The seminal text of structuralism is Ferdinand de Saussure’s published collection of lecture notes, Course in General Linguistics (1915). These notes present a structuralist approach to language that focuses on an abstract system of signs. Two parts constitute a sign: the signifier (a spoken mark) and the signified (a concept):

Sign = Signifier

   Signified

For example, when someone says the word “tree,” the sound he or she makes is the signifier, and the concept of a tree is the signified. The relationship of the signifier to the signified determines the meaning of the sign. As David Macey notes in The Penguin Dictionary of Critical Theory, signs do not designate an external reality. Signs are meaningful only because of the similarities or differences that exist between them (365). Significantly, cultural communities determine the meanings and relationships of signs. A ghost that appears in a literary text such as William Shakespeare’s Hamlet takes on a specific meaning in a European culture. As demonstrated by “Shakespeare in the Bush,” however, the word ghost does not correspond to a concept in all cultures, preventing individuals of different cultures—in this case the Tiv of Nigeria in West Africa—from understanding what it means for a ghost to appear in Hamlet.Structuralist critics also look closely at patterns. For example, observing patterns in literature, critic Northrup Frye coined the term “green world” to describe the practice of release and reconciliation to which characters retreat in Shakespeare’s festive comedies. As You Like It epitomizes the characteristics associated with this pattern of festive comedy. The play begins in a masculine, courtly world where the playwright introduces the love interests of Rosalind and Orlando. After Rosalind is banished by her uncle, who has usurped the throne from her father, she retreats to the feminine green world of the forest. In the forest, she gives lessons to Orlando about how to court and properly treat her, and she reunites with her father. She facilitates the play’s reconciliation by marrying other characters in the play, including Phoebe and Silvius and Audrey and Touchstone. Rosalind also marries Orlando, and her father and her uncle reconcile in the “green world” as well. Shakespeare wrote other plays, such as Twelfth Night and The Two Gentlemen of Verona, which follow this pattern of retreat, release, and reconciliation. These plays also explore an opposition between the masculinity of the courtly world and the femininity of the “green world,” inviting the reader to analyze how each pole of the binary is valued.
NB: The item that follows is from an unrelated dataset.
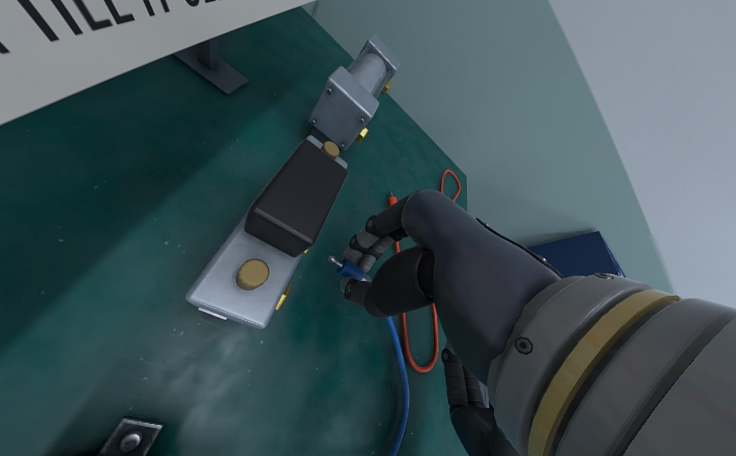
Foundational Questions of Structuralist Criticism

  • What patterns in the text reveal its similarities to other texts?
  • What binary oppositions (e.g., light/dark, good/evil, old/young, masculine/feminine, and natural/artificial, etc.) operate in the text?
  • How is each part of the binary valued? Does the binary imply a hierarchy (e.g., is light better than dark, is an old age more valuable than a young age, etc.)?

Online Example: STRUCTURALIST ANALYSIS OF D.H LAWRENCE’S “The White Stocking” by A Brewis

Discussion Questions and Activities: Structuralist Criticism

  1. Define the following terms without looking at the article or your notes: sign, referent, and binary opposition.
  2. Explain the following concepts: sign and binary oppositions.
  3. Read “Shakespeare in the Bush.” Explain why Laura Bohannan decides to abandon the words “ghosts” and “devil” to describe Hamlet’s deceased father, insisting that “a witch-sent omen it [he] would have to be.”
  4. Read Sonnet 127 by William Shakespeare. Analyze the poem’s use of words like “black,” “fair,” “fairing,” “beauty,” “art,” [“art’s”] and “false.” Write a paragraph about how the poem creates tension around the meaning of these words. For example, does the poem seem to contrast the meaning of words like black, fair, or beauty? How does the poem contrast the connotation of these words?

Analyze Sonnet 127 and write a paragraph in which you argue what relationship blackness and beauty share in the poem. Provide evidence from the poem for your viewpoint.